Malala's online writing led to her being awarded Pakistan's first National Peace Prize in November.
The Taliban controlled Malala's valley for years until 2009, when the military cleared it in an operation that also evacuated thousands of families.
But pockets remain, and violence is never far behind.
"I have the right of education," Malala said in a CNN interview last year. "I have the right to play. I have the right to sing. I have the right to talk. I have the right to go to market.
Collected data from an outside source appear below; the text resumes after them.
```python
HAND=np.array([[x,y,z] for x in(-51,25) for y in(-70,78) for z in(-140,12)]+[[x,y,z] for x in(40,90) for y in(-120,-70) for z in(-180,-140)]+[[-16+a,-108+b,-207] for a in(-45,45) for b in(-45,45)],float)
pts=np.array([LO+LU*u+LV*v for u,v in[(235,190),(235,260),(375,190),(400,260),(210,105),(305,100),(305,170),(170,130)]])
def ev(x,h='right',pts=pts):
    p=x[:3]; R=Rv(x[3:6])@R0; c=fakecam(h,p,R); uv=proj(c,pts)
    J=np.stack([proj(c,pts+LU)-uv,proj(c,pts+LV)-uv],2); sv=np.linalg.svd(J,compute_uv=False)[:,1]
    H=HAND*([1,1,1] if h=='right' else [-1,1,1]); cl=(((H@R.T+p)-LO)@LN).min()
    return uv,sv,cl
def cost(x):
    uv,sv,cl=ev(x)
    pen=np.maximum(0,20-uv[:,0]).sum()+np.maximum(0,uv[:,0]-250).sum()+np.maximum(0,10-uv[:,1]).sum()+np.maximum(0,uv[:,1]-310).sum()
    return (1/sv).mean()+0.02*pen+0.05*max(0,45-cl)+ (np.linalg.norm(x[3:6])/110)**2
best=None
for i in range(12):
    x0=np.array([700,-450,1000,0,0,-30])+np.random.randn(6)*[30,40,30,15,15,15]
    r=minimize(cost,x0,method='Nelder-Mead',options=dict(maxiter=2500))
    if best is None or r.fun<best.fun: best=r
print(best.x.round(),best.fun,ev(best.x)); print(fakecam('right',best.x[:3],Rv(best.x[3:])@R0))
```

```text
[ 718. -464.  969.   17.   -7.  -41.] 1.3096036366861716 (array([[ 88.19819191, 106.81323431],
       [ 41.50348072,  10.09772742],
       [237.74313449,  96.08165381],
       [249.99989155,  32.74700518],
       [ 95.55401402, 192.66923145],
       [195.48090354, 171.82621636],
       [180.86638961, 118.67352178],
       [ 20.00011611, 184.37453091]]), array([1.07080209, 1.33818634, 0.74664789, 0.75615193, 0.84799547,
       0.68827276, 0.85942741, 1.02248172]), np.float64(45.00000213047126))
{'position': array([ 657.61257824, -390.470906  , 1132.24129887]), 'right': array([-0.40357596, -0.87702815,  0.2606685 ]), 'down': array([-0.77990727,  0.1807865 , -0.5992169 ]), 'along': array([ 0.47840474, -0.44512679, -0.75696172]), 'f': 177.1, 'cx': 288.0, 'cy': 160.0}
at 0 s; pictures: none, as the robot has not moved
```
I have the right to speak up."
Malala also encouraged other young people to take a stand against the Taliban -- and to not hide in their bedrooms. "God will ask you on the day of judgment where were you when your people were asking you, when your school fellows were asking you, and when your school was asking you that I am being blown up?"
Mian Iftikhar Hussein, the Khyber-Pakhtunkhwa information minister, said he was declaring a bounty of $100,000 for the capture of the culprits in the attempt
on Malala's life.
The attack was criticized by governments around the globe.
"Directing violence at children is barbaric, it's cowardly and our hearts go out to her and the others who were wounded as well as their families," Jay Carney, the White House spokesman, said Wednesday.
The U.S. government has offered to "provide air ambulance and medical treatment at a facility suitable for her condition if it becomes necessary," he said.
U.N. Secretary-General Ban Ki-moon called the act "heinous and cowardly" on Wednesday and said the attackers must be brought to justice.
"The secretary-general, like many around the world, has been deeply moved by Malala Yousufzai's courageous efforts to promote the fundamental right to education -- enshrined in the Universal Declaration of Human Rights," a representative for Ban said.